Une tête d'un très rare requin pèlerin à l'esprit scientifique devient un spécimen modèle

Vous ne vous en douteriez pas en le regardant, mais ce requin est de la graine de mannequin. Bien sûr, il n'a rien d'une beauté classique, ses yeux sont petits et ses dents sont assez peu impressionnantes. Mais c'est un requin pèlerin. Et les scientifiques de l’hémisphère sud n'ont pas souvent l'occasion d'en voir.

Quinze jours après sa mort prématurée dans les filets d'un chalutier de Portland, la tête d'un requin pèlerin mâle a été prélevée et emmenée à Melbourne où elle a été scannée au laser pour que le Muséum Victoria puisse en faire un modèle 3D pour exposition au public.

« C'est la première fois que nous avons fait un scan 3D au musée, en tout cas à cette échelle, » a déclaré Martin Gomon, le conservateur en chef du musée pour l'ichtyologie.

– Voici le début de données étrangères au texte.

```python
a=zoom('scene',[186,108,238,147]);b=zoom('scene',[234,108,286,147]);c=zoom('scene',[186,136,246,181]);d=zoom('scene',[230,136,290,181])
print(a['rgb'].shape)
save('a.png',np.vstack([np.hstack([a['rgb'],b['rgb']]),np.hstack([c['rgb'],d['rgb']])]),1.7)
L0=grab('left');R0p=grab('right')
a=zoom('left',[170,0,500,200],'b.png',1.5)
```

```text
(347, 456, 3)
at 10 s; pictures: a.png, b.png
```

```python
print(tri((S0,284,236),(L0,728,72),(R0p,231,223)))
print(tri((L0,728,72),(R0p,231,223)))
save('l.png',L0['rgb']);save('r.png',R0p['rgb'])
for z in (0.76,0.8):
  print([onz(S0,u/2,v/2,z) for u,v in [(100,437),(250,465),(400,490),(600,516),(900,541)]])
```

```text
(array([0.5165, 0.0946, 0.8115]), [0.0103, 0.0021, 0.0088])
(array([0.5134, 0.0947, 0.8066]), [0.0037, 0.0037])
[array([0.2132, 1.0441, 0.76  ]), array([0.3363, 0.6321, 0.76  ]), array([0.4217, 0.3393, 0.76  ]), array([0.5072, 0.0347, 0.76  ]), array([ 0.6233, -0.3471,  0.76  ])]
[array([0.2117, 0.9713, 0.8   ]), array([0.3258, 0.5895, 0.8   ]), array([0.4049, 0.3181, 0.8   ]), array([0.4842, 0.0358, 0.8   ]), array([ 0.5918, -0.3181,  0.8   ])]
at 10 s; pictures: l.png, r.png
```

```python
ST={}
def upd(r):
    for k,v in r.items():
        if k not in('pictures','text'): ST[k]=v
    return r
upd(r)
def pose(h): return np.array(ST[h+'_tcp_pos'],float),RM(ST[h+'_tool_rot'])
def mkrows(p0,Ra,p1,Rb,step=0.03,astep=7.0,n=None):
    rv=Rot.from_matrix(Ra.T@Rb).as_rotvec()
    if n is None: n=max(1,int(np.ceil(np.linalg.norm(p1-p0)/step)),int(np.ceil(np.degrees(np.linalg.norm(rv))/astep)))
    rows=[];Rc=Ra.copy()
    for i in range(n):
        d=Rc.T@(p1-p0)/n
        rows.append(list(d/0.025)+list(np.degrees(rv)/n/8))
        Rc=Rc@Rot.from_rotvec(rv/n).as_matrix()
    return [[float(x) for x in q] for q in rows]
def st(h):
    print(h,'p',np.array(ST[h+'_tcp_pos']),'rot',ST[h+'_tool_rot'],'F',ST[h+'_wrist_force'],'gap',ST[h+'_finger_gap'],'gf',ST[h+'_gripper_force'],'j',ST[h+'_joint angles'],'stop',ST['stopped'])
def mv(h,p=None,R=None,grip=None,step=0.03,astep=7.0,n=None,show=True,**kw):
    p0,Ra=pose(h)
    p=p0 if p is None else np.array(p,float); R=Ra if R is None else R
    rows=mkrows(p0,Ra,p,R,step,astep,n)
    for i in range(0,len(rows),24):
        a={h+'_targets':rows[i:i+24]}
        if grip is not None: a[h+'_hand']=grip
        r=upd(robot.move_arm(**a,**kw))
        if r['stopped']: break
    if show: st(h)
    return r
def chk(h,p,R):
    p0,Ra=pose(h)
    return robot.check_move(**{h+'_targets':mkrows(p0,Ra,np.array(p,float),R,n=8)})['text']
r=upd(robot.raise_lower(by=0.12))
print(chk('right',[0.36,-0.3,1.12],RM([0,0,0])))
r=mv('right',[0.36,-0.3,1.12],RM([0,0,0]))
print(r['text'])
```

Long de 6.5 mètres, le requin était trop gros pour être transporté et stocké en entier. Alors, avec la tête de 600 kilos, les chercheurs du Musée Victoria ont prélevé les nageoires dorsale, pectorales, anales et pelviennes, pesant au total 2.6 tonnes, et une sélection de vertèbres allant de la taille d'une assiette à celle d'une saucière. Des échantillons de muscle et de tissus ont aussi été pris pour en faire une analyse génétique et isotopique.

Le scan de la tête a demandé quelques préparations. Après avoir été congelée sur une palette de bois dans une chambre froide, il a fallu trois jours pour que la tête soit assez décongelée pour que l’équipe de préparation puisse ouvrir la mâchoire. Le quatrième jour, la bouche caverneuse a pu être ouverte assez grande pour que les barres de métal puissent passer par l’arrière de la gorge de l'animal. C'est alors seulement que le requin mâle a pu être hissé par des chaînes attachées au portique du quai de chargement du musée.

Alors que la tête était toujours dégoulinante au fur et à mesure qu'elle décongelait et dégageait une forte odeur de... poisson, l’ingénieur en scan 3D Ben Tam de la société de scan Qubic se mit au travail.

En déplaçant un scanner qui ressemble à un fer à repasser high-tech, Mr Tam a enregistré en 3D en détails la couleur et la forme de la tête, y compris les plis des branchies à l’intérieur de la bouche caverneuse.

Capturant les informations entre 10 et 15 images par secondes, le scanner laser a généré jusqu’à 15 gigabits de données brutes.

Les informations seront utilisées pour imprimer en 3D une copie de la tête du requin pèlerin qui sera exposée au musée.

Le modèle informatique, qui pourra être manipulé par les chercheurs sous tous les angles, deviendra un outil pour des études ultérieures.

Des moules des nageoires ont été faits pour que des copies puissent être produites en utilisant un plâtre dentaire fin.

Baignant à présent dans une solution de formol à 10 pour cent, les nageoires seront préservées comme ressource à laquelle les chercheurs pourront se référer plus tard.

« Nous pouvons comparer leur morphologie avec celle de poissons d'autres zones pour voir si ce sont des espèces différentes ou comment ils sont liés à d'autres espèces. » a déclaré le Dr Gomon. « Les structures internes peuvent aussi être radiographiées ou scannées par tomodensitométrie, elles ont donc beaucoup de valeur. »

La tête, ayant reçu une injection de produit conservateurs, sera aussi stockée dans un grand récipient de solution de formol à 10 pour cent.

Le deuxième plus grand poisson après les requins baleine, les requins pèlerins sont très rarement trouvés dans les eaux australiennes parce qu'ils vivent loin des plateaux continentaux.

Globalement, les requins pèlerins sont listés comme une espèce vulnérable sur la liste rouge de l'IUCN.